Even though machine learning can seem complex, ML.NET reduces the workflow to a set of clear steps:

  1. Load training data (CSV, database, historian export, etc.)
  2. Define input and output classes
    1. Inputs = process variables
    2. Outputs = predicted result (depends on the model type)
  3. Build a pipeline (choose transformations + algorithm)
  4. Train the model
  5. Evaluate the model (validate with a subset of known data)
  6. Save the trained model
  7. Run predictions with live field data

A practical predictive maintenance example is:

  • Collect healthy operating data from an asset (3–6 months when possible)
  • Train an anomaly detection model to learn the “normal state”
  • Monitor live sensor values
  • Alarm or notify when behavior deviates from normal

The advantage is reducing downtime and optimizing maintenance. The tradeoff is that you need sensors, data history, and good analytics practices.


Visual Studio vs. FrameworX: Training and deployment

For development, we recommend:

  • Train and evaluate the model in Visual Studio (using ML.NET and Model Builder)
  • Once performance is acceptable, deploy into FrameworX

In Visual Studio (regression example), we:

  • Choose the regression scenario
  • Select the algorithm (for example, LightGBM)
  • Train with one method call
  • Evaluate with ML.NET metrics
  • Save the trained model

Inside FrameworX, the runtime scripting typically focuses on the last part:

  • Load the saved model
  • Pass real-time tag values as inputs
  • Run prediction
  • Write the output back to a tag

Because FrameworX is .NET-based, the ML.NET code structure is very similar between Visual Studio and the FrameworX scripting environment.

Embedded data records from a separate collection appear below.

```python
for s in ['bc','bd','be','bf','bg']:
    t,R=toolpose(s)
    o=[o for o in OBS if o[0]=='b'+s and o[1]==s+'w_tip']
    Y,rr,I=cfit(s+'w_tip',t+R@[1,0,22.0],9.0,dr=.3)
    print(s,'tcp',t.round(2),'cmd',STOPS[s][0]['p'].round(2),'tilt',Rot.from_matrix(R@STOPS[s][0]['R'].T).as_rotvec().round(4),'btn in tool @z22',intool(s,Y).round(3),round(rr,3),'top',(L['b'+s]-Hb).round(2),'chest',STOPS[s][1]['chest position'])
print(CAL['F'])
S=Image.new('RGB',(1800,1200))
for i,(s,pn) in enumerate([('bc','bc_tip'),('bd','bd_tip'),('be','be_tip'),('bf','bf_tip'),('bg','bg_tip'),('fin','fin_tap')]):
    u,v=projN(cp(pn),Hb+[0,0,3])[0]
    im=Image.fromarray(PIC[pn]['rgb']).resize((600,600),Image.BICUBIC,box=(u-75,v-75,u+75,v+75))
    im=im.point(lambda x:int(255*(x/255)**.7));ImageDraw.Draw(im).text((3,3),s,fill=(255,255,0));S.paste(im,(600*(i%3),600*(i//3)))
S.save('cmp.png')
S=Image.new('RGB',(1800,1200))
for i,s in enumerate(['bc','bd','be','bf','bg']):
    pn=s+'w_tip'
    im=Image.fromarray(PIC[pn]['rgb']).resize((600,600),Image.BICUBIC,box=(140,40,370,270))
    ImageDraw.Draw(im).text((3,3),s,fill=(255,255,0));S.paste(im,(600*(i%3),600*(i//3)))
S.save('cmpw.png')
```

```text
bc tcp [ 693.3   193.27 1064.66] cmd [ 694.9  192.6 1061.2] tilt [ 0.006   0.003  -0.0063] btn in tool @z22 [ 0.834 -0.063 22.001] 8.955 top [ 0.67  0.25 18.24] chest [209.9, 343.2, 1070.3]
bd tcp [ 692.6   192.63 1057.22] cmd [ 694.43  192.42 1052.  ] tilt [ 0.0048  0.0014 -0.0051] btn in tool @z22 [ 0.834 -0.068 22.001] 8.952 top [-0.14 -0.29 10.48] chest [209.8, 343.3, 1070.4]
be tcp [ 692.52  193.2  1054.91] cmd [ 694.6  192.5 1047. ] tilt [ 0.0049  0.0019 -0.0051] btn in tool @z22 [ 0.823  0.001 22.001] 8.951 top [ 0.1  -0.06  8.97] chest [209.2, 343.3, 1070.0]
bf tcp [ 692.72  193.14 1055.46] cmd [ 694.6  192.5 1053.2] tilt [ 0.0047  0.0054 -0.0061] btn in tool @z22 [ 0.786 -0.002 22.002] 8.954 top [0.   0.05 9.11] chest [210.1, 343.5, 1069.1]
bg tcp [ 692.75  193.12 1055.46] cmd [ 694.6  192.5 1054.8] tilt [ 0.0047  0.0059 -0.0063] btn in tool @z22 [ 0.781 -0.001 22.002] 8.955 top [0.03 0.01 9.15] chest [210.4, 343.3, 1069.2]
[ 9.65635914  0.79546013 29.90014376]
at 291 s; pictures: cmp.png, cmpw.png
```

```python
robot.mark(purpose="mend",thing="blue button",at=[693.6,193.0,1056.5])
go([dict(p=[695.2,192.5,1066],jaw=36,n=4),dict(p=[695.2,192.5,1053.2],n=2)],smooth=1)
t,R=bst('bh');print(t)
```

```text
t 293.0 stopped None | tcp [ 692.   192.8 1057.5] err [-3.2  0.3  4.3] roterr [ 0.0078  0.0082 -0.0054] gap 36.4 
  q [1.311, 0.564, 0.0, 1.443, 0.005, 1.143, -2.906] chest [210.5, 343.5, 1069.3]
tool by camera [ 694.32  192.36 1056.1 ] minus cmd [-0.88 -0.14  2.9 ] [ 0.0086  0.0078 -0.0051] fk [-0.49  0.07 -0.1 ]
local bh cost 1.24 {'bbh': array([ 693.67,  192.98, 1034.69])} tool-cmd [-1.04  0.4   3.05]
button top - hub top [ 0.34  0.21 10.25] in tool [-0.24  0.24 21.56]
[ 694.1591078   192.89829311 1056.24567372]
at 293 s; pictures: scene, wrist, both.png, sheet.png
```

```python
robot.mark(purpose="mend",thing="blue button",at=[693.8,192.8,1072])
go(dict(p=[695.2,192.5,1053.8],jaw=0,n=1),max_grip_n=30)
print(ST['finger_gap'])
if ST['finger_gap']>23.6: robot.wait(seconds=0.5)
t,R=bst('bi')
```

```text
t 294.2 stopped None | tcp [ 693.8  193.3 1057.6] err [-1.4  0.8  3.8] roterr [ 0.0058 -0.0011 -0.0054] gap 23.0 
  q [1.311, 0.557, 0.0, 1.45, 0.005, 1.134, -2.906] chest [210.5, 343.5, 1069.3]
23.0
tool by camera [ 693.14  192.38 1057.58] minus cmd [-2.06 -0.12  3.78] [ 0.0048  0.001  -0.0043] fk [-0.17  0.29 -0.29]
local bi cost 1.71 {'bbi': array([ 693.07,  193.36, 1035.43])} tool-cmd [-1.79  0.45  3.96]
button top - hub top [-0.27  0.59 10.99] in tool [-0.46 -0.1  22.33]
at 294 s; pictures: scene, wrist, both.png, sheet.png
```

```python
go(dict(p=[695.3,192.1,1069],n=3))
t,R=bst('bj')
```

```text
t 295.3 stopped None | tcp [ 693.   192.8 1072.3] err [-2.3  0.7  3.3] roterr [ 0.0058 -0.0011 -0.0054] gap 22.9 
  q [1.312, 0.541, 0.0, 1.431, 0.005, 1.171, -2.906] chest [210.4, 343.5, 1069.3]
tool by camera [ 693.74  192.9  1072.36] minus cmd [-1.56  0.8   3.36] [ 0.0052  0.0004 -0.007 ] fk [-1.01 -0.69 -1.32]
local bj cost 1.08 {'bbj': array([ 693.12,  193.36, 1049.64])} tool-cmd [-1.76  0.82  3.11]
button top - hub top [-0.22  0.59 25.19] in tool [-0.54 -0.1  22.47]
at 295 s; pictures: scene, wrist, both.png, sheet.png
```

MCP: Connecting FrameworX to Large Language Models

In addition to ML.NET, we introduced MCP (Model Context Protocol), which allows FrameworX to securely expose operational data to large language models such as ChatGPT or Claude.

With MCP, LLMs can:

  • Query live tag values
  • Retrieve alarm status and history
  • Access historical data
  • Execute custom methods defined in FrameworX

This enables natural-language interaction with industrial systems while keeping control and security within FrameworX.

ML and MCP can also be combined—for example, querying anomaly detection results generated by ML.NET models using conversational AI.


Key Takeaways

  • Start small with AI and machine learning projects
  • Anomaly detection is often the best first step
  • Machine learning improves over time through retraining and feedback
  • Data quality, consistency, and context are more important than algorithms
  • Machine learning works best when it is part of an operational system, not a standalone experiment

FrameworX provides a unified, contextualized platform that reduces friction and accelerates adoption of advanced analytics.